“Bagaimana kabarmu, Zi? Bagaimana si kecil?”
“Aku sehat, An. Si kecil juga sudah bisa berjalan dua tiga langkah,” jawabku.
Aku merindukan Ana. Sangat. Sudah dua tahun sejak pernikahanku dengan Evan dan kami pindah ke Makasar, aku tidak pernah lagi bertemu dengan Ana. Biasanya selalu ada dia yang menasehatiku, menjadi tempat untuk bersandar setiap saat aku ada masalah. Meski tidak bertatap muka, aku selalu berusaha menjaga komunikasi kami.

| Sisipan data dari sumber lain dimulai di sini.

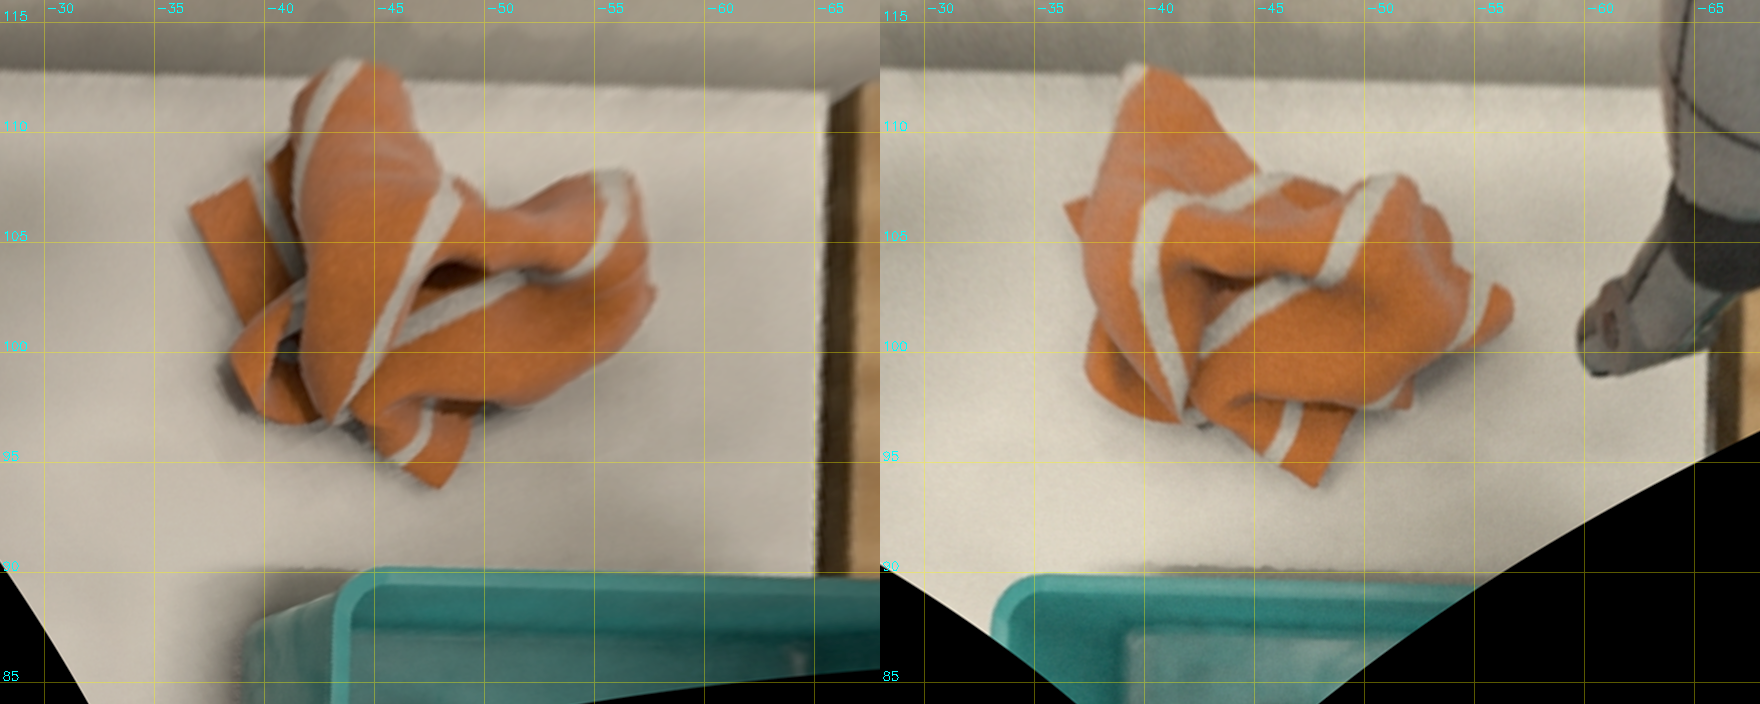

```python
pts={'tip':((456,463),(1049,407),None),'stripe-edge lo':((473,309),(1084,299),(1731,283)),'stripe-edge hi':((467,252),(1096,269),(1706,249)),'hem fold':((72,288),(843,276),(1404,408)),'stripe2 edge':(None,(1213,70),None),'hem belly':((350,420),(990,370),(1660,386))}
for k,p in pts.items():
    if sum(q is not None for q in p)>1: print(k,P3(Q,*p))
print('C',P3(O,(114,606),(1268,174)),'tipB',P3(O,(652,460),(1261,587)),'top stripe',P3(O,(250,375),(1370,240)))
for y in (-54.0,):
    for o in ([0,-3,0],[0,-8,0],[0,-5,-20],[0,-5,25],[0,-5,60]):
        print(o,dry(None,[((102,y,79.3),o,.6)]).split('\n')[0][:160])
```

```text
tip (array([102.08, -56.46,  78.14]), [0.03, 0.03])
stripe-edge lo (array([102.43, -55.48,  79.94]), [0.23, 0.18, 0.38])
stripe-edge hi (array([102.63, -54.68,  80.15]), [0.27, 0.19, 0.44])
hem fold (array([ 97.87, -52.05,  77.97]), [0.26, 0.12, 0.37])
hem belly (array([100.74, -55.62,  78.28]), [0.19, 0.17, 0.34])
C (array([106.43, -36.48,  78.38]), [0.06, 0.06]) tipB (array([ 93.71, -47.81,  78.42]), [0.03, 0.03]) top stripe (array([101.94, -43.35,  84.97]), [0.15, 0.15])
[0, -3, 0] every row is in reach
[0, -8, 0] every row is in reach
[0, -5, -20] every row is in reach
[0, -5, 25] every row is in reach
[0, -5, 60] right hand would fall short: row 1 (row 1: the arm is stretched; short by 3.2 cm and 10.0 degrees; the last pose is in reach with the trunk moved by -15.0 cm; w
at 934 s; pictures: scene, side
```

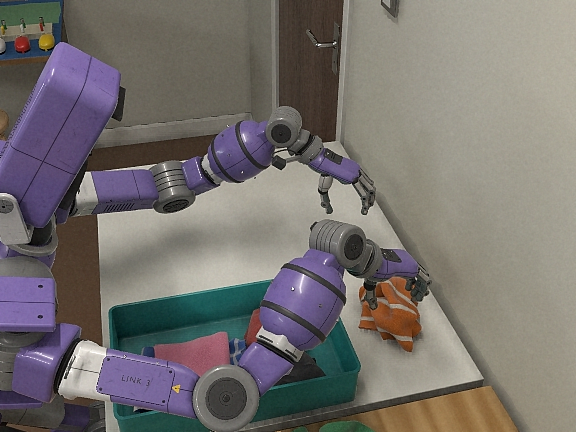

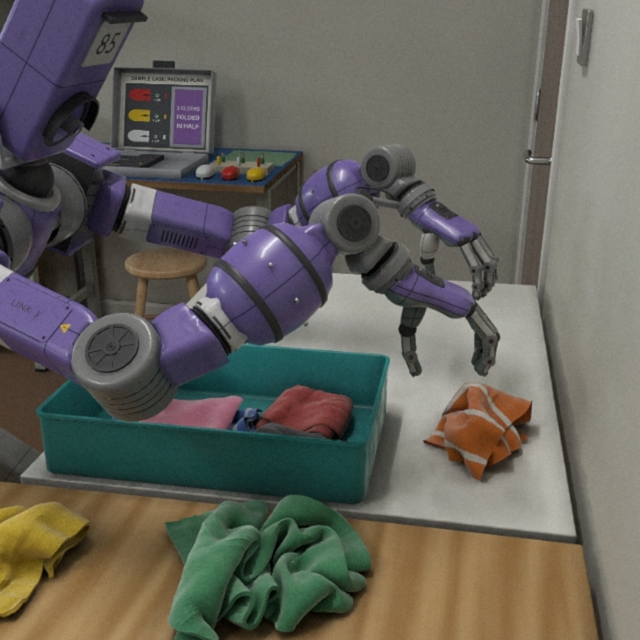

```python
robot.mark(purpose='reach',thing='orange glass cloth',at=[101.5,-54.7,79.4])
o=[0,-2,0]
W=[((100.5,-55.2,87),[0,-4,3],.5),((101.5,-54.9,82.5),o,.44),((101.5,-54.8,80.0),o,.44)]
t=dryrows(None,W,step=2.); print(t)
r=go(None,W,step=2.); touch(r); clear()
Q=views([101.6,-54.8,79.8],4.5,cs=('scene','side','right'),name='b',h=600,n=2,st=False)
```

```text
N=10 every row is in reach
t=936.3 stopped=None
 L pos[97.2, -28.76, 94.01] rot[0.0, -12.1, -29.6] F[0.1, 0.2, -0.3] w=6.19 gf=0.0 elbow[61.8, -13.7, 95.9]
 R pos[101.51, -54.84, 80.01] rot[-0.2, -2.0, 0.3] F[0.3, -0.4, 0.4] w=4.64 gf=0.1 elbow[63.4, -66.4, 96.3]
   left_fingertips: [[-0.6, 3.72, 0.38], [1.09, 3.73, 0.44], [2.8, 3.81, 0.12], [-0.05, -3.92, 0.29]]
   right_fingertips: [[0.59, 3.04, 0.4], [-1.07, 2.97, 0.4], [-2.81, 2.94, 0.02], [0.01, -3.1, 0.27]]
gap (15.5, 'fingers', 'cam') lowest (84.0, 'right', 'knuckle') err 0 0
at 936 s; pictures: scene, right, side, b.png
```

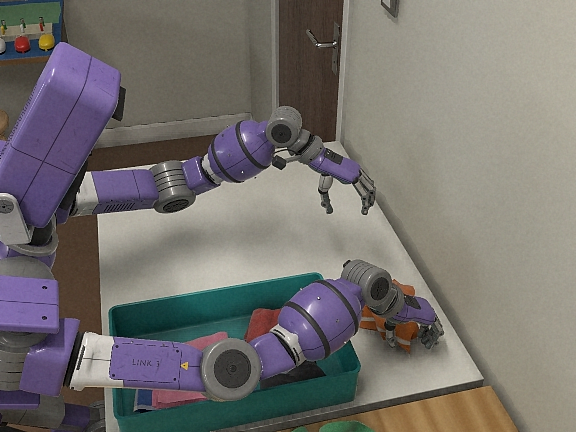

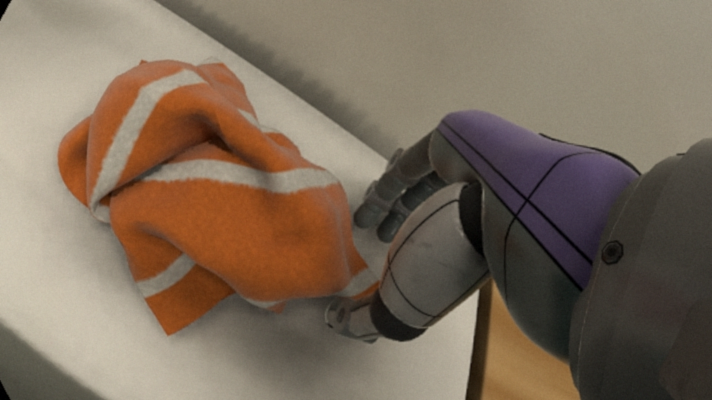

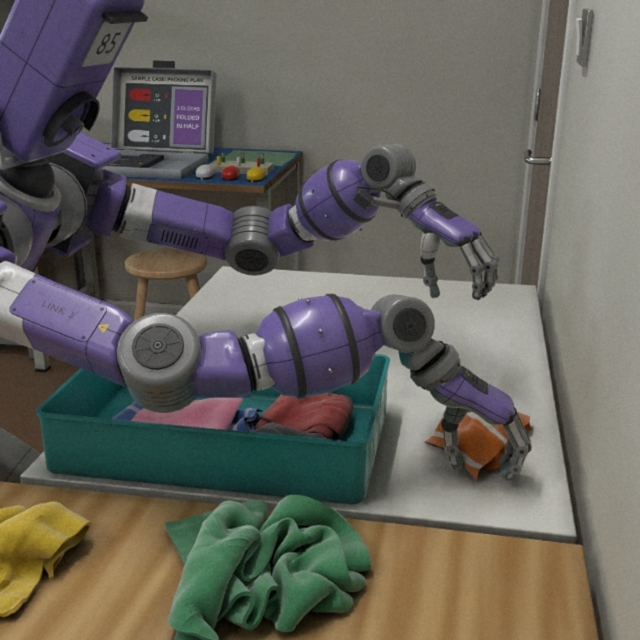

“Kau bahagia, Zi?” pertanyaan ini selalu ditanyakan Ana setiap kali dia menelepon. Meski dia tidak bisa melihatnya, tapi aku tersenyum.
“Aku bahagia, An. Aku tidak pernah merasa sebahagia ini. Hidup kami memang tidak sempurna. Bisnis Evan sedang ada masalah sedangkan aku belum bisa bekerja kerana tidak ada yang mengasuh Naufa. Tapi kami baik-baik saja. Aku yakin Evan akan mengatasi masalahnya dan kami akan lebih bahagia.”
“Aku senang mendengarnya,” ucap Ana tulus. Aku yakin dia juga sedang tersenyum di sana. “Oh ya, Zi. Nanti malam aku berangkat ke Belanda. Mungkin aku akan semakin jarang bisa menghubungimu langsung. Tapi kita bisa komunikasi lewat wa atau line.”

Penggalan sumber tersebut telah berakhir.